Oh yes. Undoubtedly they also make mistakes and there even have been developers who objectively destroyed a game completely with wrong decisions. But normally a developer will at least do 2 things: Discuss changes in a group, more eyes spot more problems. And let it get tested, either by internal testers or in EA additionally by thousands of players.

What we do now is no testing. What we do is theorizing (the same that is done in the internal group meeting). It has some value, but the real testing can only start once A21 has gone experimental.

And at this time the developer is not looking for alternative ways to solve what he wants to be solved, as he has already implemented one solution he thinks can handle it and wants this tried out before dropping it.
Well : theorizing is good because well some decision are just bad before even testing.  Well everything depends on idea. Some of them are worthy to check some of them sounds too bad

A friend of mine is heavily critizising the direction of 7D2D because he feels that (random) looting is just too central to the game now. The disadvantage being that the player ultimately has no meaningful decisions anymore. He has to take what he finds.

That you can find fitting magazines and parts in specific POIs is one important step to give the player some control back. I hope the same happens with the dew collector, i.e. there should be specific but maybe hard to find places where you can find filters (or just a lot of water) much more frequently. This would give anyone wanting a lot of water a strategy to follow.
Because he is right. And wrong in this same time. looting is too central to the game now - because is not rewarding anymore.
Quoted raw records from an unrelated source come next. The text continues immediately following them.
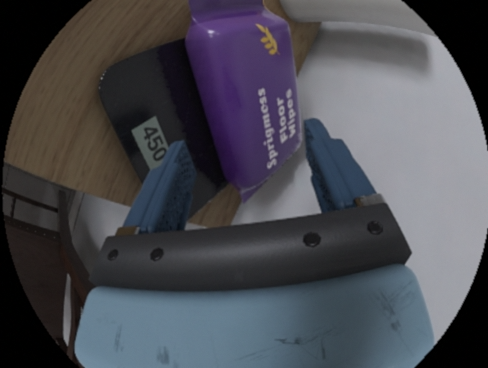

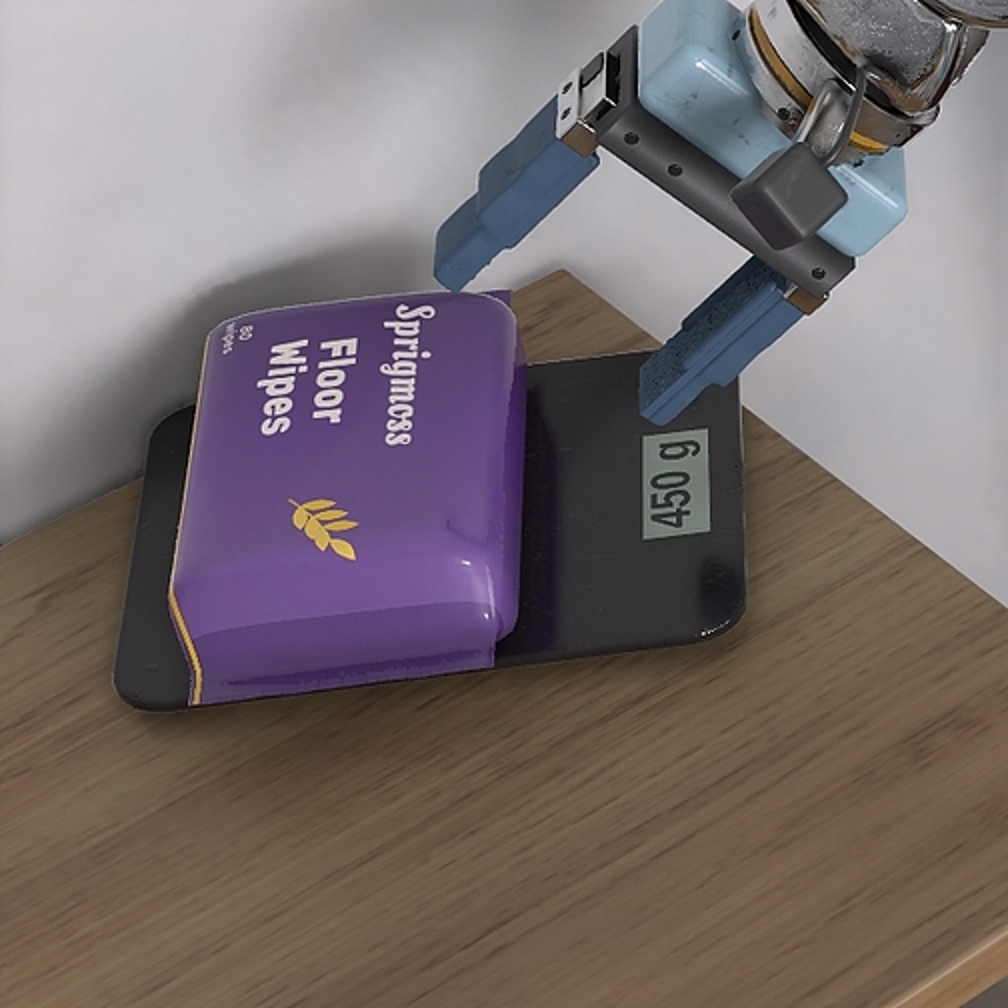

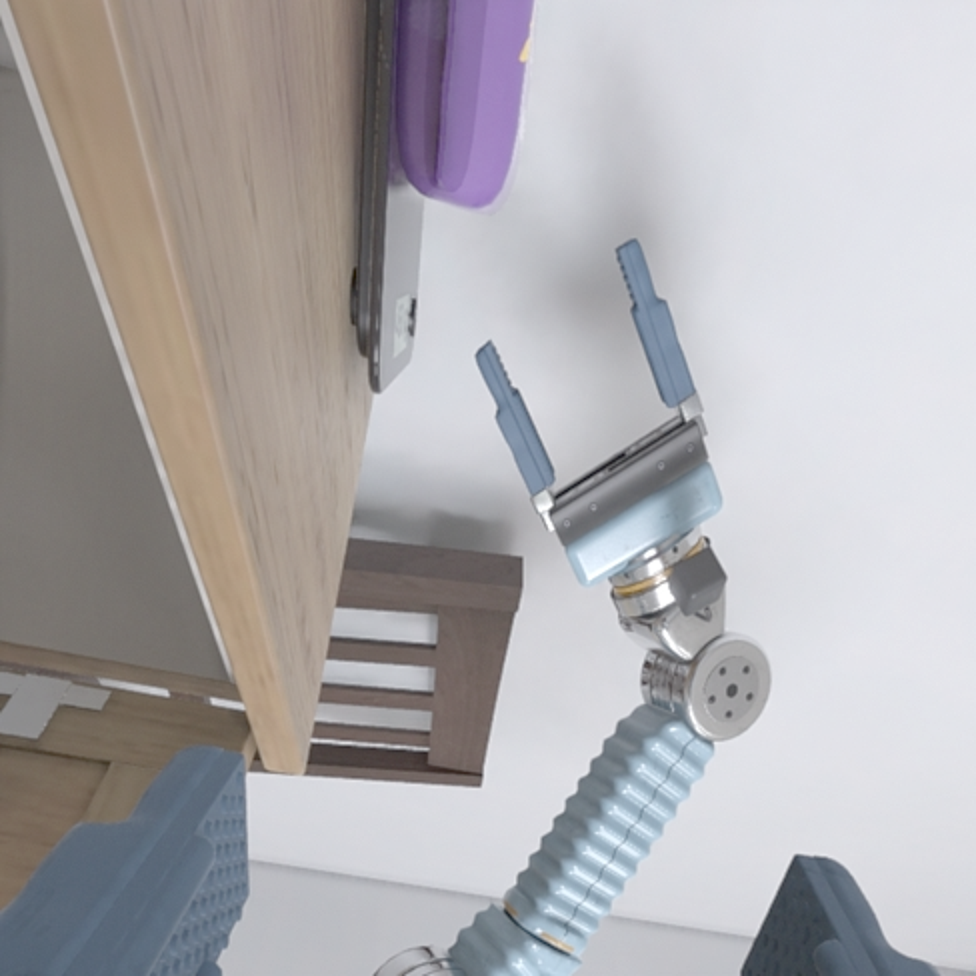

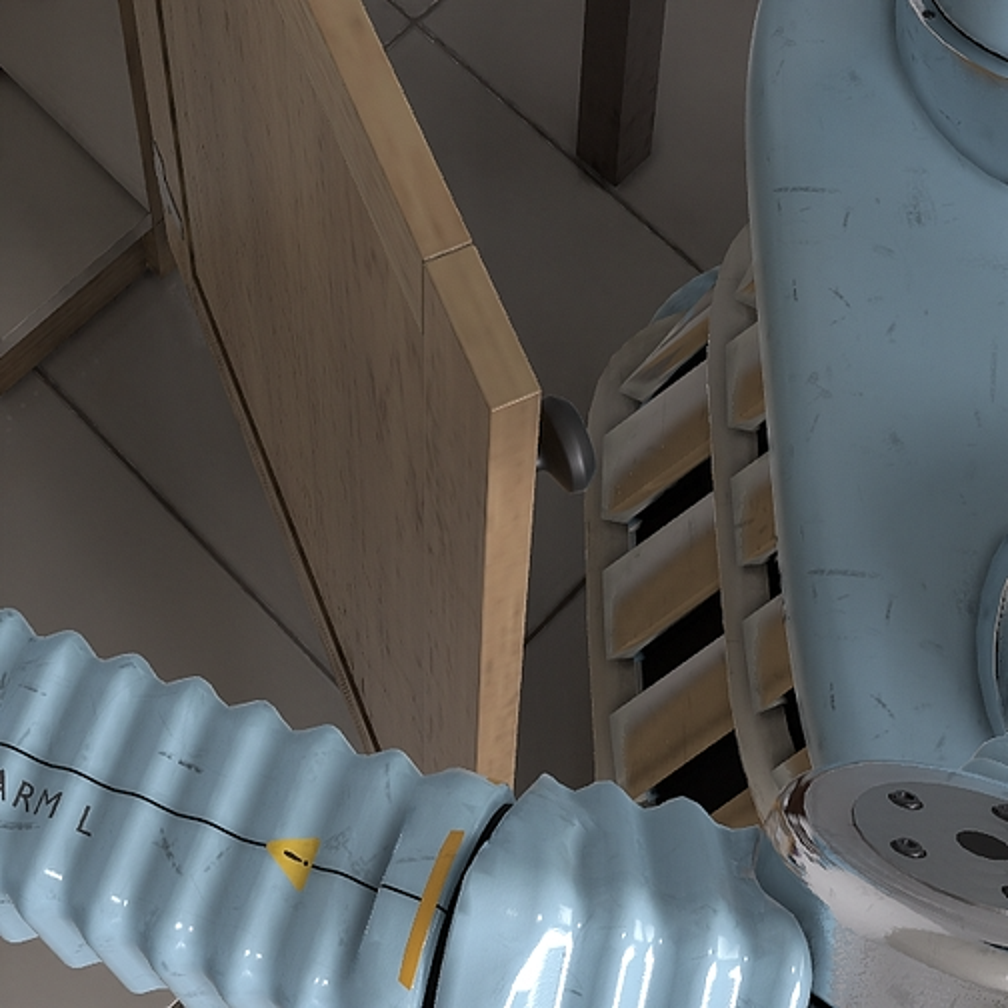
Then: oh maybe in this backpack is pistol... oo nice AK.  I will check this cabin. Yep few junks maybe next time will be better

Now: i have this and this gamestage so i will get again another hunting rifle. whatever. Why i should check X if i know what i will probably get?

Plus

 then : i found iron! okay now i will mine a lot to make steel items

now: now i have iron... yeah at least i can make door because making tools is pointless now because i have steel parts only to find not craftable. so why i would sit in mine if i can do traders quest

 
A friend of mine is heavily critizising the direction of 7D2D because he feels that (random) looting is just too central to the game now. The disadvantage being that the player ultimately has no meaningful decisions anymore. He has to take what he finds.

That you can find fitting magazines and parts in specific POIs is one important step to give the player some control back. I hope the same happens with the dew collector, i.e. there should be specific but maybe hard to find places where you can find filters (or just a lot of water) much more frequently. This would give anyone wanting a lot of water a strategy to follow.
Very good point.  The ability to target looting is crucial to player agency.

I believe the original 'rare' part for the dew collector was going to be a plastic barrel - presumably an intact one would have been a rare drop from the water barrels scattered around.  That would have made targetting warehouses a viable 'get a lot of water' strategy.  I'm hopeful there's a logical, targettable loot container for decent water filter drop chances.  Water coolers don't really work as they're not concentrated in any particular POI type.